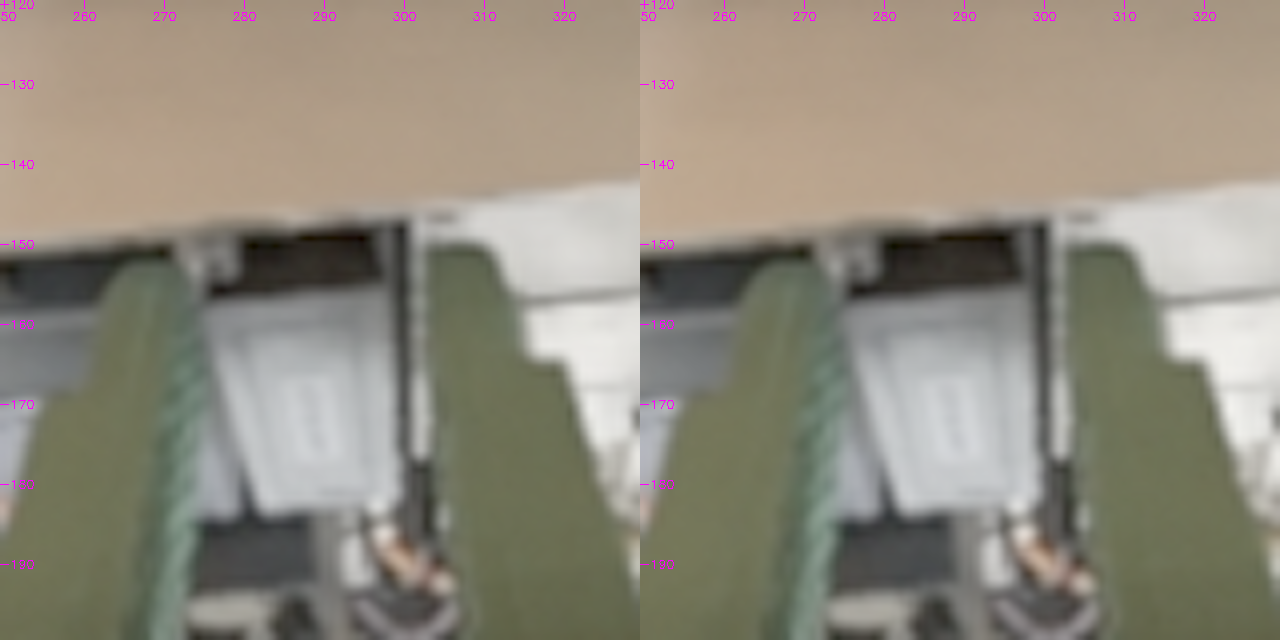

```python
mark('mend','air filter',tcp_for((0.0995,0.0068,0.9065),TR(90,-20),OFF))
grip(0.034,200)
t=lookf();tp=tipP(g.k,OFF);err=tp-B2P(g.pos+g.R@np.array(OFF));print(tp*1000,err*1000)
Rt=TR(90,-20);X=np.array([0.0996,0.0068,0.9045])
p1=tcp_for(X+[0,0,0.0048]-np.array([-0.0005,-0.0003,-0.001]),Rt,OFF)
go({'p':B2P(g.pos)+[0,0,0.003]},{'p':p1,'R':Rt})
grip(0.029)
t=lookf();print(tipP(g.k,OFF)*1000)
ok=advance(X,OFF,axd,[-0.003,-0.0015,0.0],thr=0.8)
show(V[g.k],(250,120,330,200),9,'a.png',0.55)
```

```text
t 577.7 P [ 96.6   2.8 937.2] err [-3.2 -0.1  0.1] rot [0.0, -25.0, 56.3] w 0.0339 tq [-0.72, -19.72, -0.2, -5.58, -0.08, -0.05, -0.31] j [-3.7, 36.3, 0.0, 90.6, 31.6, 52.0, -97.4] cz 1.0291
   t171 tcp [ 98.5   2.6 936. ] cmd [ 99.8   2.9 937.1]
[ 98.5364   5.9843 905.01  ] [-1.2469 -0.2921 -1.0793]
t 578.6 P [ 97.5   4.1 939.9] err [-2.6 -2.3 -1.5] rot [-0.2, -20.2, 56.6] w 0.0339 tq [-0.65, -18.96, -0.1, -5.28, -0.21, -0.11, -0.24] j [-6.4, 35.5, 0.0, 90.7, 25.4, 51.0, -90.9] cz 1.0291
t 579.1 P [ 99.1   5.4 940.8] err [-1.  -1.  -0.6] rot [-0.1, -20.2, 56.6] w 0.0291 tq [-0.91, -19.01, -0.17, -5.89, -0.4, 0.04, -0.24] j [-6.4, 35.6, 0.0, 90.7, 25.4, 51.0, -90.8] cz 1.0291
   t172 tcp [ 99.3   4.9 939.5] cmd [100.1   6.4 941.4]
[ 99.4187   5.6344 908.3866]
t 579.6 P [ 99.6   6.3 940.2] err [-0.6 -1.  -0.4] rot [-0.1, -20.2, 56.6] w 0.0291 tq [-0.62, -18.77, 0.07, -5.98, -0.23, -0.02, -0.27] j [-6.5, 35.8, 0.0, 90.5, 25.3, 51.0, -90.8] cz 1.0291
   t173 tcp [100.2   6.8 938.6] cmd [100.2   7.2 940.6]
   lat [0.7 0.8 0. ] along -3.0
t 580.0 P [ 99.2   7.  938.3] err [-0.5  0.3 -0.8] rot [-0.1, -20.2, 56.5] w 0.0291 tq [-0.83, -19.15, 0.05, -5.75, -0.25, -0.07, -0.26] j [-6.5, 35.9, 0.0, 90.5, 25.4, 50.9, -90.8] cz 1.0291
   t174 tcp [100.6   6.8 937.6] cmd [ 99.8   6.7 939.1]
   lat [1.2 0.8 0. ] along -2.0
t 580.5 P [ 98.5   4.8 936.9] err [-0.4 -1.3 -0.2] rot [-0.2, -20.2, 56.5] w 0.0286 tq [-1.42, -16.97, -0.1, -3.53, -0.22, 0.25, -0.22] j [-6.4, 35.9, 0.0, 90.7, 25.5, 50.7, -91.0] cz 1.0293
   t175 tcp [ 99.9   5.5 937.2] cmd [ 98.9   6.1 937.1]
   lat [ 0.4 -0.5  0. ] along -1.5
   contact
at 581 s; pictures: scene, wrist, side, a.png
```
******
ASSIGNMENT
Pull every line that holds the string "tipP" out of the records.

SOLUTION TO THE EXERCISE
t=lookf();tp=tipP(g.k,OFF);err=tp-B2P(g.pos+g.R@np.array(OFF));print(tp*1000,err*1000)
t=lookf();print(tipP(g.k,OFF)*1000)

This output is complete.